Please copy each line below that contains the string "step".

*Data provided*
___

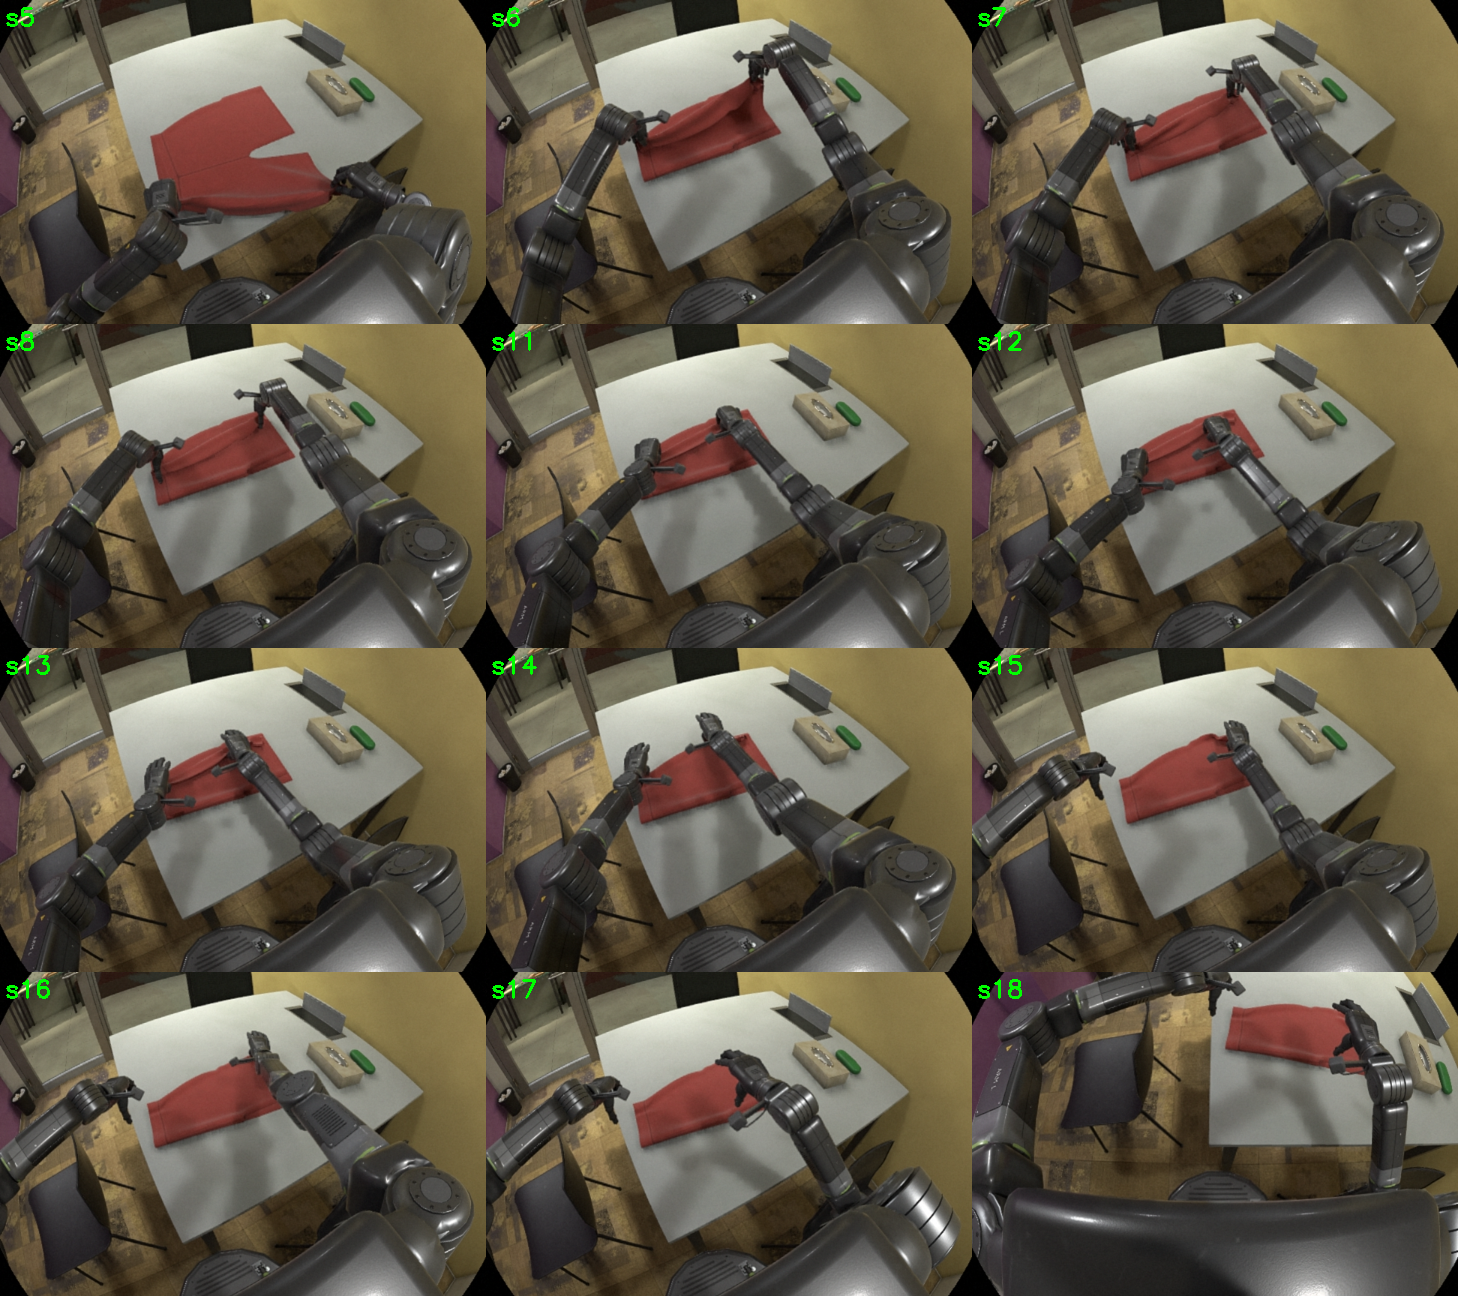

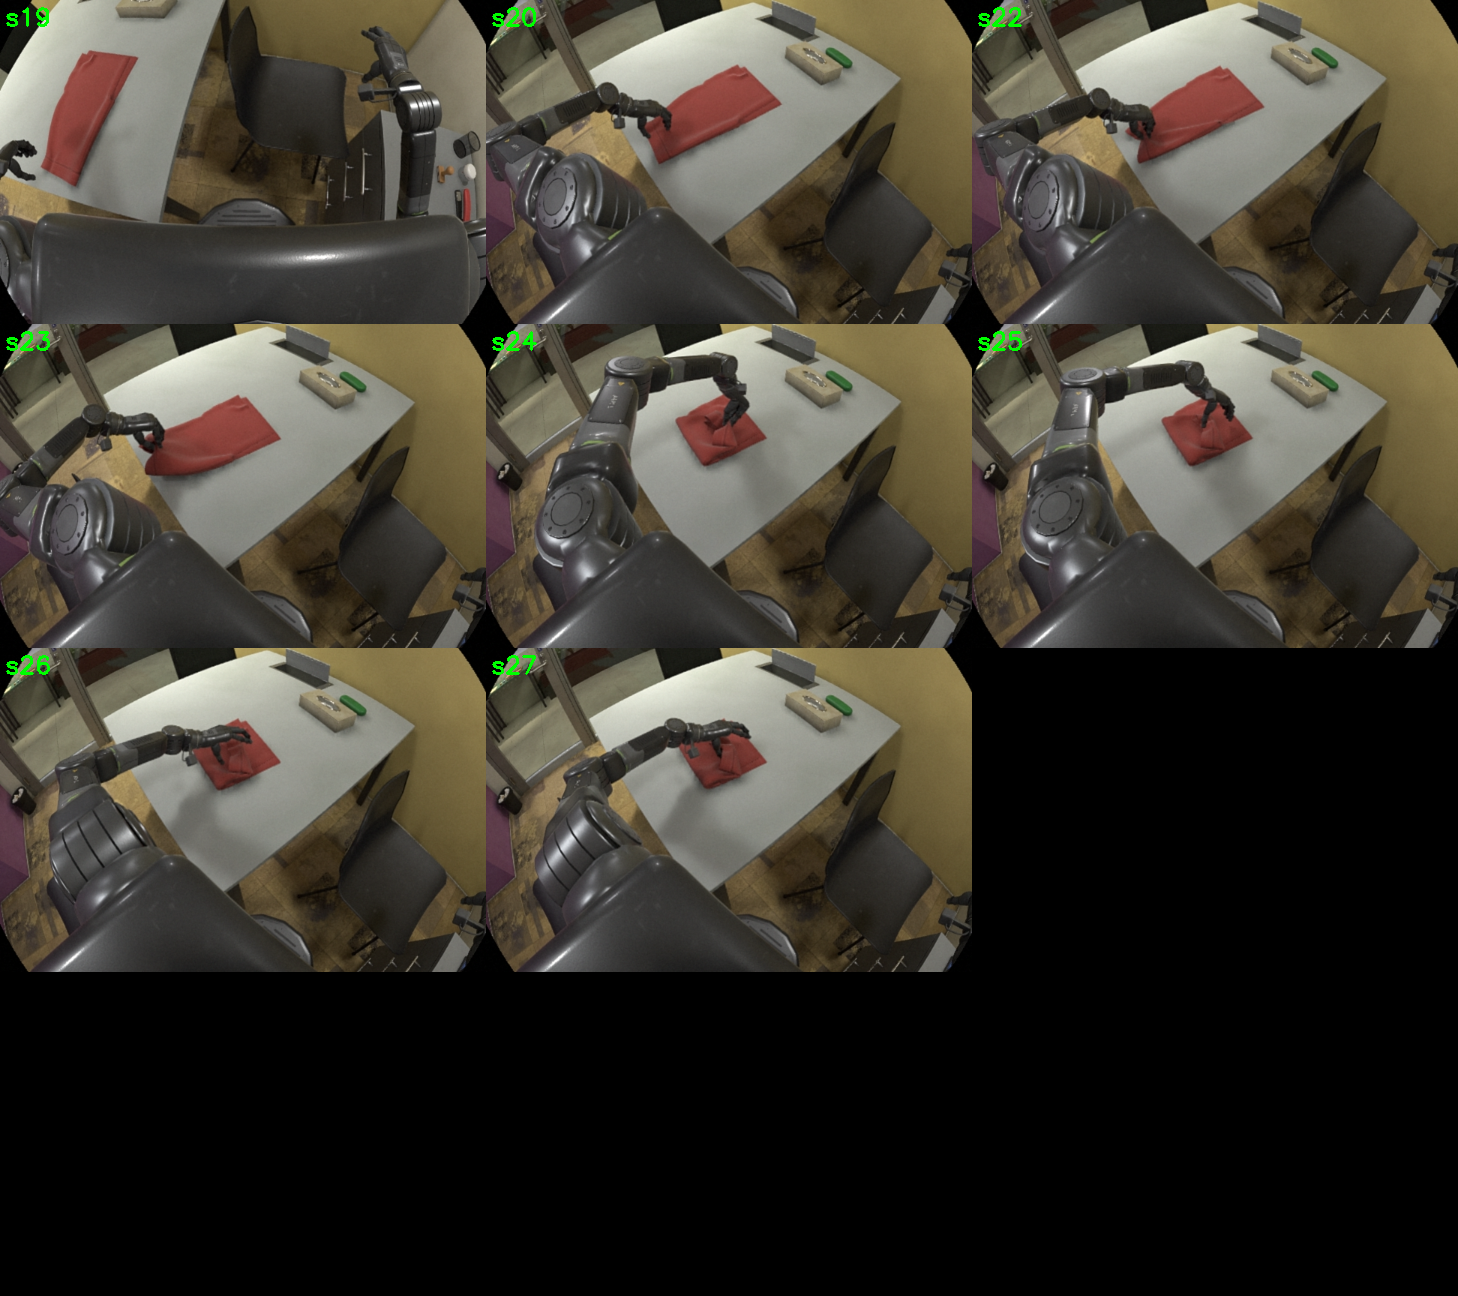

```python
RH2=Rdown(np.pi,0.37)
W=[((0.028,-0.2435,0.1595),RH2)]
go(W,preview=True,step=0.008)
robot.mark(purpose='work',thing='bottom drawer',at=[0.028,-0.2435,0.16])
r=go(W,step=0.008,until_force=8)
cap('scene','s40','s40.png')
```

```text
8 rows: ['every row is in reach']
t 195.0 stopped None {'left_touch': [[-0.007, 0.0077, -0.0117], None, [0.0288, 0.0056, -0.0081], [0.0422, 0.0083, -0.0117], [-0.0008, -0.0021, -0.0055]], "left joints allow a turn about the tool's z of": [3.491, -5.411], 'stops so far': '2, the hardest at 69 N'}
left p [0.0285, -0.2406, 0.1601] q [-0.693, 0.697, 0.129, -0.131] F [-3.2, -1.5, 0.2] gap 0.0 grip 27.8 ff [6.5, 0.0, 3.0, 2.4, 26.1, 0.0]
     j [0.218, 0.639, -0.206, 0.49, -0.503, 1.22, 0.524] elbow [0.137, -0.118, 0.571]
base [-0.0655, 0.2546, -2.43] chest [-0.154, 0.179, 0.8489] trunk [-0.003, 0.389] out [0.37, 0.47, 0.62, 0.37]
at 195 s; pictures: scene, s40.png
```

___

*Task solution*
go(W,preview=True,step=0.008)
r=go(W,step=0.008,until_force=8)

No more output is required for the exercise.